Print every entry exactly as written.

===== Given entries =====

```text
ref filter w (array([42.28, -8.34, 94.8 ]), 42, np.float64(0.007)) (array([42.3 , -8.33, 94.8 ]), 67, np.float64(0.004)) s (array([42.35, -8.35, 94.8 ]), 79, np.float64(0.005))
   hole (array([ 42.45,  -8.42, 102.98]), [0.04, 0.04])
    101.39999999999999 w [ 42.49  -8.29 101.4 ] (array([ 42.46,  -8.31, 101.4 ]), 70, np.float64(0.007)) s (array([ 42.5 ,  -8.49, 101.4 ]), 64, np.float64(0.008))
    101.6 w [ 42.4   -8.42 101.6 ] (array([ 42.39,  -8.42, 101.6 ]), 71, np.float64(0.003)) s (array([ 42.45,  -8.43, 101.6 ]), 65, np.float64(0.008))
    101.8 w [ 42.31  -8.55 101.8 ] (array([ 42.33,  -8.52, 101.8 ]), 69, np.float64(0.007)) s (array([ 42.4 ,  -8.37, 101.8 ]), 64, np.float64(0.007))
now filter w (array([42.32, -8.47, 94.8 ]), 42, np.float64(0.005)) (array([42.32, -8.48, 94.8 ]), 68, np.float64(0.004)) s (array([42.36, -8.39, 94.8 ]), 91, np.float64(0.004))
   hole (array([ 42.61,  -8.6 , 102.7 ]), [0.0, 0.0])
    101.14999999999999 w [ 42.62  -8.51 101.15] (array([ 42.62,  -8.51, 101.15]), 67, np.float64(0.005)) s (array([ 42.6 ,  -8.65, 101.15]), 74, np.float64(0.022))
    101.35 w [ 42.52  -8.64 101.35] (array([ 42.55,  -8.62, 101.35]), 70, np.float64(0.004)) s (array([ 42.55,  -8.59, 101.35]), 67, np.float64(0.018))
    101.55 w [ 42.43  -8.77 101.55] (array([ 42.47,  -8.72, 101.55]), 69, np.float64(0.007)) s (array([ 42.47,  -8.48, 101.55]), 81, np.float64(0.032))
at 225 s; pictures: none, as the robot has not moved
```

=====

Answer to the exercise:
```text
ref filter w (array([42.28, -8.34, 94.8 ]), 42, np.float64(0.007)) (array([42.3 , -8.33, 94.8 ]), 67, np.float64(0.004)) s (array([42.35, -8.35, 94.8 ]), 79, np.float64(0.005))
   hole (array([ 42.45,  -8.42, 102.98]), [0.04, 0.04])
    101.39999999999999 w [ 42.49  -8.29 101.4 ] (array([ 42.46,  -8.31, 101.4 ]), 70, np.float64(0.007)) s (array([ 42.5 ,  -8.49, 101.4 ]), 64, np.float64(0.008))
    101.6 w [ 42.4   -8.42 101.6 ] (array([ 42.39,  -8.42, 101.6 ]), 71, np.float64(0.003)) s (array([ 42.45,  -8.43, 101.6 ]), 65, np.float64(0.008))
    101.8 w [ 42.31  -8.55 101.8 ] (array([ 42.33,  -8.52, 101.8 ]), 69, np.float64(0.007)) s (array([ 42.4 ,  -8.37, 101.8 ]), 64, np.float64(0.007))
now filter w (array([42.32, -8.47, 94.8 ]), 42, np.float64(0.005)) (array([42.32, -8.48, 94.8 ]), 68, np.float64(0.004)) s (array([42.36, -8.39, 94.8 ]), 91, np.float64(0.004))
   hole (array([ 42.61,  -8.6 , 102.7 ]), [0.0, 0.0])
    101.14999999999999 w [ 42.62  -8.51 101.15] (array([ 42.62,  -8.51, 101.15]), 67, np.float64(0.005)) s (array([ 42.6 ,  -8.65, 101.15]), 74, np.float64(0.022))
    101.35 w [ 42.52  -8.64 101.35] (array([ 42.55,  -8.62, 101.35]), 70, np.float64(0.004)) s (array([ 42.55,  -8.59, 101.35]), 67, np.float64(0.018))
    101.55 w [ 42.43  -8.77 101.55] (array([ 42.47,  -8.72, 101.55]), 69, np.float64(0.007)) s (array([ 42.47,  -8.48, 101.55]), 81, np.float64(0.032))
at 225 s; pictures: none, as the robot has not moved
```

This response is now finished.